## How repositories work in joborun and how you can add to them locally ## #### [[Back to the top joborun wiki page|index.md]] #### #### Repositories #### All our instructions are "suggestions" on how you should do it, not some rule, but if you deviate and run into problems it would take longer for us to understand what you did different to figure out why it didn't work. If we all do things the same way we can share easier and make sure the software produced is more reliable. When you download a package by pacman to install or upgrade, a copy is saved in /var/cache/pacman/pkg directory. This is a default location you can change, but few people have found a reason to. We save our own created packages in three locations:
/var/cache/jobcore
/var/cache/jobextra
/var/cache/jobcomm
So when you make a jobcore package, say coreutils, it goes into /var/cache/jobcore We also create /var/cache/jobcore-archive and /var/cache/jobextra-archive directories. When a package is upgraded, before we move the new one in the jobcore repository we move the older package to jobcore-archive. This is optional but we test each package before we send it up to the repository, in case something goes bad, we can easily revert to the previous edition. #### Example: ####
2.5M Dec 21 18:53 /var/cache/jobcore/coreutils-9.0-02-x86_64.pkg.tar.lz
2.5M Jan 10 15:17 /var/cache/jobcore-archive/coreutils-9.0-01-x86_64.pkg.tar.lz
We changed our release numbering convention around Dec20th2021 to just adding a 0 in front of the Arch release. So if you see arch coreutils-9.0-3 and we have coreutils-9.0-02 we need to run an upgrade and see why Arch upgraded as well.

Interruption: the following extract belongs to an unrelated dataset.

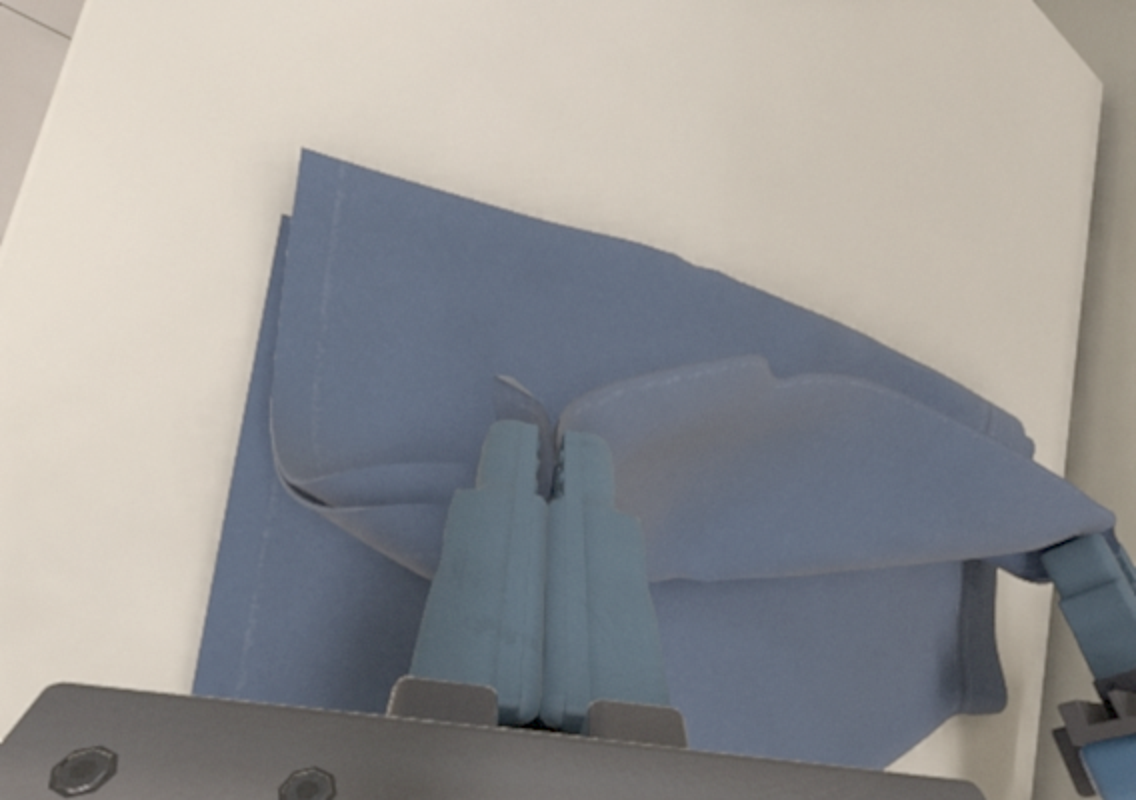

So say you built your first 20 jobcore packages and you want to make a local repository database:
% sudo repo-add /var/cache/jobcore/jobcore.db.tar.gz /var/cache/jobcore/*pkg.tar.lz 
You can substitute in your pacman.conf our osdn mirror with your local repository and you will see you have 20 pkgs in there, the ones you made. What happens when pacman tries to install one of those? If first "downloads" the pkg from the repository, even though it is local. So it really makes a copy from /var/cache/jobcore to /var/cache/pacman/pkg. So now you have the same file twice, doubling the local space it takes. To avoid this, do as we do:
sudo ln -s /var/cache/jobcore/*.pkg.tar.lz /var/cache/pacman/pkg/
So when pacman tries to install the package it sees already a copy in your local directory (even though it is just a link) and doesn't try to download copy from your repository. You replicate the same logic and instructions for jobextra, just switch jobcore for jobextra everywhere. For those who really like what we do and like to build their own, after the initial installation, and building everything from source yourself, all you need for upgrades is refreshing the .git for jobcore and jobextra. YOU NEVER HAVE TO DOWNLOAD BINARIES AGAIN! Except of course for all those packages we don't build yet, and you get from Obarun or Arch. But since you are becoming more proficient you can get the PKGBUILDs for any package you want and build it locally. Obarun's git https://git.obarun.org/pkg
wget https://git.obarun.org/pkg/obextra/colord/-/raw/master/trunk/PKGBUILD
and you get the recipe for colord Arch's source repo is like this:
wget https://gitlab.archlinux.org/archlinux/packaging/packages/arch-install-scripts/trunk/PKGBUILD
Community pkgs are a little different but the rest are like the above.
wget https://gitlab.archlinux.org/archlinux/packaging/packages/asciidoc/trunk/PKGBUILD
You can use cower for getting AUR pkgbuilds,
% cower -d librewolf-git  
for example and the whole trunk directory for the package is installed in the name of librewolf-git directory. Cower is very nice and reliable, it was abandoned or finally developed, and is now adopted by Eric Vidal in Obarun. Recnetly when Arch changed the AUR addressing scheme it needed a commit, so it is now officially an Obarun in-house software. Another good tool for snapping pkgbuilds and the entire trunk of the source from Arch is pbget, and we build this package in jobextra.
% pbget --trunk linux-hardened 
If there is testing this is the version you get. simply pbget linux-hardened gets you the "stable" version. If there is no testing you get the stable version either way. It is not rocket science, is it. Why don't so many people think of Arch as a source based distro?